En tant que vice-président de la CME, avez-vous été à l’initiative du projet de recruter des médecins cubains ?
Nous n’en sommes pas à l’origine ! La communauté de communes et les élus locaux sont porteurs de cette idée. Cela ne relève pas du tout de notre compétence locale. Nous avons l’habitude, dans notre établissement, de recruter des médecins étrangers, des Padhue. Je précise qu’il faudra passer de toute façon par un décret et une compétence au niveau du ministère de la Santé pour valider cette initiative. Nous restons observateurs de ce qu’il va se passer.
Mais souhaitez-vous recruter des médecins cubains ? N’est-ce pas un constat d’échec pour sauver cette maternité, voire l’hôpital ?
En pratique, nous n’avons pas été confrontés au fait d’accepter ou refuser des médecins cubains. La CME n’a pas été sollicitée sur ce sujet pour l’instant. Toutefois, c’est vrai, nous avons clairement besoin de cardiologues et d’urgentistes. Je ne vais pas vous faire la liste de tous les postes vacants !
Nous avons déjà des praticiens à diplôme hors UE que nous accompagnons jusqu’à ce qu’ils soient autonomes. Mais pour que ces praticiens qui n’ont pas le plein exercice soient vraiment encadrés, il faut que le nombre de médecins dans le service concerné soit déjà suffisant.

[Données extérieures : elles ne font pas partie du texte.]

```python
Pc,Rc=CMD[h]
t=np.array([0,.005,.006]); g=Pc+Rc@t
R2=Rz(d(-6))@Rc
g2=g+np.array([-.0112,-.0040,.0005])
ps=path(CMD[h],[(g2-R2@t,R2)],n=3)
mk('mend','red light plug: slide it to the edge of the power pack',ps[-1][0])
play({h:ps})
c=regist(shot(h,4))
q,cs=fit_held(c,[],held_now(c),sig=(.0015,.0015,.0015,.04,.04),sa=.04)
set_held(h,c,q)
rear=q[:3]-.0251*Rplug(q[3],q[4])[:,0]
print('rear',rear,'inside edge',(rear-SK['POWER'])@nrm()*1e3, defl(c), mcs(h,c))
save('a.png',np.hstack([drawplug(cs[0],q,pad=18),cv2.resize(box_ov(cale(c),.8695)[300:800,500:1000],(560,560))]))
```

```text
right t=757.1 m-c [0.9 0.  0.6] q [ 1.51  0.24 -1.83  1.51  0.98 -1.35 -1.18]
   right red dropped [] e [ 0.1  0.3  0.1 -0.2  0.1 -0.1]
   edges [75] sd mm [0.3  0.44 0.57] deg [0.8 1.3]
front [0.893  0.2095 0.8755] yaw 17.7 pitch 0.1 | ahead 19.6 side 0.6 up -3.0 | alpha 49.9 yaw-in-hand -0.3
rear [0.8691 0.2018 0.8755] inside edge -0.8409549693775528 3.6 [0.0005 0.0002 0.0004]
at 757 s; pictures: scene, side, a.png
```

Cela se joue souvent à un médecin près qui peut ou pas couvrir la garde. Dans tous les cas, le seul cadre légal dont nous disposons est – pour l’instant – celui des Padhue.
Quels sont les services en tension ?
Le principal souci porte sur la maternité qui est suspendue depuis avril 2023 par manque d’effectifs. Les parturientes sont bien suivies dans notre service de gynécologie. La chirurgie gynécologique est toujours active. Seuls les accouchements ne peuvent avoir lieu au sein de notre hôpital. Les femmes doivent accoucher à Saint-Brieuc, Lannion ou à la clinique de Plérin.
Quant aux urgences, elles sont en tension comme les autres hôpitaux, mais nous arrivons à boucler nos plannings. Nous ne sommes pas régulés tout le temps, contrairement à ce que raconte la presse générale. Nous cherchons aussi à recruter en cardiologie. Le constat n’est pas binaire. Nous avons des besoins aussi en gériatrie et en pneumologie, mais nous parvenons à nous en sortir. Les seuls services vraiment en crise sont la maternité et de temps en temps les urgences qui restent ouvertes jour et nuit pour 95 % du temps.
Est-ce que cela vous rend service ou vous dessert d’être sous les feux des projecteurs des médias avec cet éventuel renfort de médecins cubains ?
Les deux. Cela nous rend service dans la mesure où un buzz et une polémique sont créés au niveau national. Les difficultés sont mises en relief et les politiques nationales sont mises sous pression. Mais cela dessert le public qui a l’impression d’avoir un hôpital en décrépitude totale, qui n’assumerait plus du tout ses fonctions de santé et serait fermé un jour sur deux.
Loin de ces approches réductrices, la réalité est plus complexe sur le terrain. Nous pouvons avoir des moments de crise totale et aller mieux deux mois plus tard car nous sommes habitués à composer avec la pénurie. Par exemple, nous espérons le recrutement intérimaire d’un cardiologue alors que nous sommes bien en deçà des besoins de la population dans cette spécialité avec deux cardiologues libéraux qui vont bientôt partir à la retraite.
Nous ne sommes pas dans la même situation que la Martinique ou la Guyane qui avaient recruté des médecins cubains dans le cadre de la crise sanitaire. Nous nous inscrivons davantage dans le long terme. Nous attendons de voir la suite pour la mise en œuvre effective du recrutement de ces praticiens cubains !
Arme diplomatique et manne financière pour Cuba
En 2023, selon les autorités cubaines, 22 632 professionnels de santé étaient répartis dans 57 pays. Ce programme massif d’expatriation de praticiens cubains lancé dans les années 1960 est vu comme une arme diplomatique et constitue une source très importante de devises pour le pays, et même parfois la première. Cette « coopération médicale » a rapporté 6,3 milliards de dollars en 2018 et 3,9 milliards en 2020.